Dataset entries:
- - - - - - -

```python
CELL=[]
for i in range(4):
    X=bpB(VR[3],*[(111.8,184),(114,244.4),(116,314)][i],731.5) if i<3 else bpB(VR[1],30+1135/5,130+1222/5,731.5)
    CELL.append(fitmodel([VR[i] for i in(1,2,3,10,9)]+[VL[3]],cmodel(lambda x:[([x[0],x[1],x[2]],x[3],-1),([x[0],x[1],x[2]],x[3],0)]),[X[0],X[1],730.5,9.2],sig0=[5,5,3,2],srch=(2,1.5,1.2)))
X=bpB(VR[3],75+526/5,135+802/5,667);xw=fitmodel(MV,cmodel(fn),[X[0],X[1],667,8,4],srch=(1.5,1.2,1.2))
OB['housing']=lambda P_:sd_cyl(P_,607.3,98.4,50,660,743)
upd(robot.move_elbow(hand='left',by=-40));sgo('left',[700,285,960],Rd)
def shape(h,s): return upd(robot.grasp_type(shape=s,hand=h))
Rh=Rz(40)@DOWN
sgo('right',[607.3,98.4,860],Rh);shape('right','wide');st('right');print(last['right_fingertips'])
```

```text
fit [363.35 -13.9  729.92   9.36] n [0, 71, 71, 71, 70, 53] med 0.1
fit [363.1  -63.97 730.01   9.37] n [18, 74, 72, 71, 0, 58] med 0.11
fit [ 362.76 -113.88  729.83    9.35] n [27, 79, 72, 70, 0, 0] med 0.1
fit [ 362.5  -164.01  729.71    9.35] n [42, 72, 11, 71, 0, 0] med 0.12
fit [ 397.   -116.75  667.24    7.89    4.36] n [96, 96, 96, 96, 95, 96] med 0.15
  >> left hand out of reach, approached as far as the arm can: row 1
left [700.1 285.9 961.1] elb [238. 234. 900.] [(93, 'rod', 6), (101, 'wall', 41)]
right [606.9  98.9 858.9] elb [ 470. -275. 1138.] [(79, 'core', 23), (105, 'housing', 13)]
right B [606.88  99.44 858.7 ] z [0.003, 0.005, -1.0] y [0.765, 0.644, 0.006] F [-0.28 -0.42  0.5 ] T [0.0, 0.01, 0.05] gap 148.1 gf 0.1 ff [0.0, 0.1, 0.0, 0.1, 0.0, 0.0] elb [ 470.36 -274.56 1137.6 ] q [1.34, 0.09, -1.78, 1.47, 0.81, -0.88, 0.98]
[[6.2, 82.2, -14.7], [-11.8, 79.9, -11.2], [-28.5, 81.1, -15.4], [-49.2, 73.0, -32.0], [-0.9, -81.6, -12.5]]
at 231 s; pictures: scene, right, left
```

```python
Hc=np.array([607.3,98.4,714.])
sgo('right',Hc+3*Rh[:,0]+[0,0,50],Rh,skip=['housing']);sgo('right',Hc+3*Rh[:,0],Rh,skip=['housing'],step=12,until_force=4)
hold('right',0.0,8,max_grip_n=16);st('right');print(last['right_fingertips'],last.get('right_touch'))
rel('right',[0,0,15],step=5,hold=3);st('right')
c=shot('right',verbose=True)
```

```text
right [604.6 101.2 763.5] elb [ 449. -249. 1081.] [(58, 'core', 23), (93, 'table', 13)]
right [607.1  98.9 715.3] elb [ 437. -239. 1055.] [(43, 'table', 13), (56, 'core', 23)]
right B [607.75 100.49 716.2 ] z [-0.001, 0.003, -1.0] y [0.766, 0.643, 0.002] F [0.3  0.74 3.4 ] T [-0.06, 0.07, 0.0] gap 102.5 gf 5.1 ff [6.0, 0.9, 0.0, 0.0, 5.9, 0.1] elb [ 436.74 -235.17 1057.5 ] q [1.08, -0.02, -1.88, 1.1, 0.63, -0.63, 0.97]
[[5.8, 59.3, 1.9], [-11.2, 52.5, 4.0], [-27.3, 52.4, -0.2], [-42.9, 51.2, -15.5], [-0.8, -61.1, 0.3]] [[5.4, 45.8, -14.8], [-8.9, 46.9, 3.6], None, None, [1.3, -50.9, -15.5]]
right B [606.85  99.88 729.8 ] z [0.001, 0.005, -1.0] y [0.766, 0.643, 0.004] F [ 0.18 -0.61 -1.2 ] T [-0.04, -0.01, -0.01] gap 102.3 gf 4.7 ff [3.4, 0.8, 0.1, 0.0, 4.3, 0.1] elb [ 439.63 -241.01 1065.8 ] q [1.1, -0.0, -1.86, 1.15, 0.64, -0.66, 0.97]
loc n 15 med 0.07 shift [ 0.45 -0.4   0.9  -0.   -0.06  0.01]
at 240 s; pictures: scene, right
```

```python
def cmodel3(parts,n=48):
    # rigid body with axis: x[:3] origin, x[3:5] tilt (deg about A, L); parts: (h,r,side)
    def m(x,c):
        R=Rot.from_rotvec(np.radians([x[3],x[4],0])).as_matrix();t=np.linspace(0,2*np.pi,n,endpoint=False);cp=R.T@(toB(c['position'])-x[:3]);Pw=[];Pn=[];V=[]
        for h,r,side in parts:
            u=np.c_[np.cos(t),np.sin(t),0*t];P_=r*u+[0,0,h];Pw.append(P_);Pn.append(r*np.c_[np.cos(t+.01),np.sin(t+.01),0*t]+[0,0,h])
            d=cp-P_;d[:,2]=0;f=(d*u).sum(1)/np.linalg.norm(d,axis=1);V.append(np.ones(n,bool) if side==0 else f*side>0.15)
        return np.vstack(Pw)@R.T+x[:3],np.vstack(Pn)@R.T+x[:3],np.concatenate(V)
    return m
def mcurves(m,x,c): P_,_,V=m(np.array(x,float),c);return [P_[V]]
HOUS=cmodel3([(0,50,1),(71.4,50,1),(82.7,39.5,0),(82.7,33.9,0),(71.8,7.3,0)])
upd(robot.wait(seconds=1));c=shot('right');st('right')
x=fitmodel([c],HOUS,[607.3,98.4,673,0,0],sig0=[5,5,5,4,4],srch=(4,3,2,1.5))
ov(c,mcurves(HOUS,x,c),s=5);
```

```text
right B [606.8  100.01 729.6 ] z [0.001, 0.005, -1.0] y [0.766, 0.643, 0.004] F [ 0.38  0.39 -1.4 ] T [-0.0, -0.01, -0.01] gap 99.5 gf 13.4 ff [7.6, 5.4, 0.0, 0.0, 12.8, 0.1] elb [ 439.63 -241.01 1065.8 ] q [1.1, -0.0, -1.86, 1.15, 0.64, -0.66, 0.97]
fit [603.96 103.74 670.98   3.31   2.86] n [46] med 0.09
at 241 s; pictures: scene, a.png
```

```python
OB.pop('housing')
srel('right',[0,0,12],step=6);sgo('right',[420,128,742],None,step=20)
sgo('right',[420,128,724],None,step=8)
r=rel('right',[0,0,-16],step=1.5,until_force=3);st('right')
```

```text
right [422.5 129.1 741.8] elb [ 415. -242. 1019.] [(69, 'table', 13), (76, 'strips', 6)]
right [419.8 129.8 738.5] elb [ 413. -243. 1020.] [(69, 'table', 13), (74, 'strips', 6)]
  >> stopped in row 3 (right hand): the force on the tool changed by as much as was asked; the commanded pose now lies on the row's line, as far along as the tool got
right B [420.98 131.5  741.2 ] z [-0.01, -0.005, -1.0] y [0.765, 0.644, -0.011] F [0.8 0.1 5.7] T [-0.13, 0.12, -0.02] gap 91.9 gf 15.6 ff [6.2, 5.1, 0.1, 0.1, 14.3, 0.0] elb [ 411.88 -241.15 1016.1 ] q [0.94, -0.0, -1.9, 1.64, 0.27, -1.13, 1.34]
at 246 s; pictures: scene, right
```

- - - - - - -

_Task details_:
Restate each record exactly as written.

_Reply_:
```python
CELL=[]
for i in range(4):
    X=bpB(VR[3],*[(111.8,184),(114,244.4),(116,314)][i],731.5) if i<3 else bpB(VR[1],30+1135/5,130+1222/5,731.5)
    CELL.append(fitmodel([VR[i] for i in(1,2,3,10,9)]+[VL[3]],cmodel(lambda x:[([x[0],x[1],x[2]],x[3],-1),([x[0],x[1],x[2]],x[3],0)]),[X[0],X[1],730.5,9.2],sig0=[5,5,3,2],srch=(2,1.5,1.2)))
X=bpB(VR[3],75+526/5,135+802/5,667);xw=fitmodel(MV,cmodel(fn),[X[0],X[1],667,8,4],srch=(1.5,1.2,1.2))
OB['housing']=lambda P_:sd_cyl(P_,607.3,98.4,50,660,743)
upd(robot.move_elbow(hand='left',by=-40));sgo('left',[700,285,960],Rd)
def shape(h,s): return upd(robot.grasp_type(shape=s,hand=h))
Rh=Rz(40)@DOWN
sgo('right',[607.3,98.4,860],Rh);shape('right','wide');st('right');print(last['right_fingertips'])
```

```text
fit [363.35 -13.9  729.92   9.36] n [0, 71, 71, 71, 70, 53] med 0.1
fit [363.1  -63.97 730.01   9.37] n [18, 74, 72, 71, 0, 58] med 0.11
fit [ 362.76 -113.88  729.83    9.35] n [27, 79, 72, 70, 0, 0] med 0.1
fit [ 362.5  -164.01  729.71    9.35] n [42, 72, 11, 71, 0, 0] med 0.12
fit [ 397.   -116.75  667.24    7.89    4.36] n [96, 96, 96, 96, 95, 96] med 0.15
  >> left hand out of reach, approached as far as the arm can: row 1
left [700.1 285.9 961.1] elb [238. 234. 900.] [(93, 'rod', 6), (101, 'wall', 41)]
right [606.9  98.9 858.9] elb [ 470. -275. 1138.] [(79, 'core', 23), (105, 'housing', 13)]
right B [606.88  99.44 858.7 ] z [0.003, 0.005, -1.0] y [0.765, 0.644, 0.006] F [-0.28 -0.42  0.5 ] T [0.0, 0.01, 0.05] gap 148.1 gf 0.1 ff [0.0, 0.1, 0.0, 0.1, 0.0, 0.0] elb [ 470.36 -274.56 1137.6 ] q [1.34, 0.09, -1.78, 1.47, 0.81, -0.88, 0.98]
[[6.2, 82.2, -14.7], [-11.8, 79.9, -11.2], [-28.5, 81.1, -15.4], [-49.2, 73.0, -32.0], [-0.9, -81.6, -12.5]]
at 231 s; pictures: scene, right, left
```

```python
Hc=np.array([607.3,98.4,714.])
sgo('right',Hc+3*Rh[:,0]+[0,0,50],Rh,skip=['housing']);sgo('right',Hc+3*Rh[:,0],Rh,skip=['housing'],step=12,until_force=4)
hold('right',0.0,8,max_grip_n=16);st('right');print(last['right_fingertips'],last.get('right_touch'))
rel('right',[0,0,15],step=5,hold=3);st('right')
c=shot('right',verbose=True)
```

```text
right [604.6 101.2 763.5] elb [ 449. -249. 1081.] [(58, 'core', 23), (93, 'table', 13)]
right [607.1  98.9 715.3] elb [ 437. -239. 1055.] [(43, 'table', 13), (56, 'core', 23)]
right B [607.75 100.49 716.2 ] z [-0.001, 0.003, -1.0] y [0.766, 0.643, 0.002] F [0.3  0.74 3.4 ] T [-0.06, 0.07, 0.0] gap 102.5 gf 5.1 ff [6.0, 0.9, 0.0, 0.0, 5.9, 0.1] elb [ 436.74 -235.17 1057.5 ] q [1.08, -0.02, -1.88, 1.1, 0.63, -0.63, 0.97]
[[5.8, 59.3, 1.9], [-11.2, 52.5, 4.0], [-27.3, 52.4, -0.2], [-42.9, 51.2, -15.5], [-0.8, -61.1, 0.3]] [[5.4, 45.8, -14.8], [-8.9, 46.9, 3.6], None, None, [1.3, -50.9, -15.5]]
right B [606.85  99.88 729.8 ] z [0.001, 0.005, -1.0] y [0.766, 0.643, 0.004] F [ 0.18 -0.61 -1.2 ] T [-0.04, -0.01, -0.01] gap 102.3 gf 4.7 ff [3.4, 0.8, 0.1, 0.0, 4.3, 0.1] elb [ 439.63 -241.01 1065.8 ] q [1.1, -0.0, -1.86, 1.15, 0.64, -0.66, 0.97]
loc n 15 med 0.07 shift [ 0.45 -0.4   0.9  -0.   -0.06  0.01]
at 240 s; pictures: scene, right
```

```python
def cmodel3(parts,n=48):
    # rigid body with axis: x[:3] origin, x[3:5] tilt (deg about A, L); parts: (h,r,side)
    def m(x,c):
        R=Rot.from_rotvec(np.radians([x[3],x[4],0])).as_matrix();t=np.linspace(0,2*np.pi,n,endpoint=False);cp=R.T@(toB(c['position'])-x[:3]);Pw=[];Pn=[];V=[]
        for h,r,side in parts:
            u=np.c_[np.cos(t),np.sin(t),0*t];P_=r*u+[0,0,h];Pw.append(P_);Pn.append(r*np.c_[np.cos(t+.01),np.sin(t+.01),0*t]+[0,0,h])
            d=cp-P_;d[:,2]=0;f=(d*u).sum(1)/np.linalg.norm(d,axis=1);V.append(np.ones(n,bool) if side==0 else f*side>0.15)
        return np.vstack(Pw)@R.T+x[:3],np.vstack(Pn)@R.T+x[:3],np.concatenate(V)
    return m
def mcurves(m,x,c): P_,_,V=m(np.array(x,float),c);return [P_[V]]
HOUS=cmodel3([(0,50,1),(71.4,50,1),(82.7,39.5,0),(82.7,33.9,0),(71.8,7.3,0)])
upd(robot.wait(seconds=1));c=shot('right');st('right')
x=fitmodel([c],HOUS,[607.3,98.4,673,0,0],sig0=[5,5,5,4,4],srch=(4,3,2,1.5))
ov(c,mcurves(HOUS,x,c),s=5);
```

```text
right B [606.8  100.01 729.6 ] z [0.001, 0.005, -1.0] y [0.766, 0.643, 0.004] F [ 0.38  0.39 -1.4 ] T [-0.0, -0.01, -0.01] gap 99.5 gf 13.4 ff [7.6, 5.4, 0.0, 0.0, 12.8, 0.1] elb [ 439.63 -241.01 1065.8 ] q [1.1, -0.0, -1.86, 1.15, 0.64, -0.66, 0.97]
fit [603.96 103.74 670.98   3.31   2.86] n [46] med 0.09
at 241 s; pictures: scene, a.png
```

```python
OB.pop('housing')
srel('right',[0,0,12],step=6);sgo('right',[420,128,742],None,step=20)
sgo('right',[420,128,724],None,step=8)
r=rel('right',[0,0,-16],step=1.5,until_force=3);st('right')
```

```text
right [422.5 129.1 741.8] elb [ 415. -242. 1019.] [(69, 'table', 13), (76, 'strips', 6)]
right [419.8 129.8 738.5] elb [ 413. -243. 1020.] [(69, 'table', 13), (74, 'strips', 6)]
  >> stopped in row 3 (right hand): the force on the tool changed by as much as was asked; the commanded pose now lies on the row's line, as far along as the tool got
right B [420.98 131.5  741.2 ] z [-0.01, -0.005, -1.0] y [0.765, 0.644, -0.011] F [0.8 0.1 5.7] T [-0.13, 0.12, -0.02] gap 91.9 gf 15.6 ff [6.2, 5.1, 0.1, 0.1, 14.3, 0.0] elb [ 411.88 -241.15 1016.1 ] q [0.94, -0.0, -1.9, 1.64, 0.27, -1.13, 1.34]
at 246 s; pictures: scene, right
```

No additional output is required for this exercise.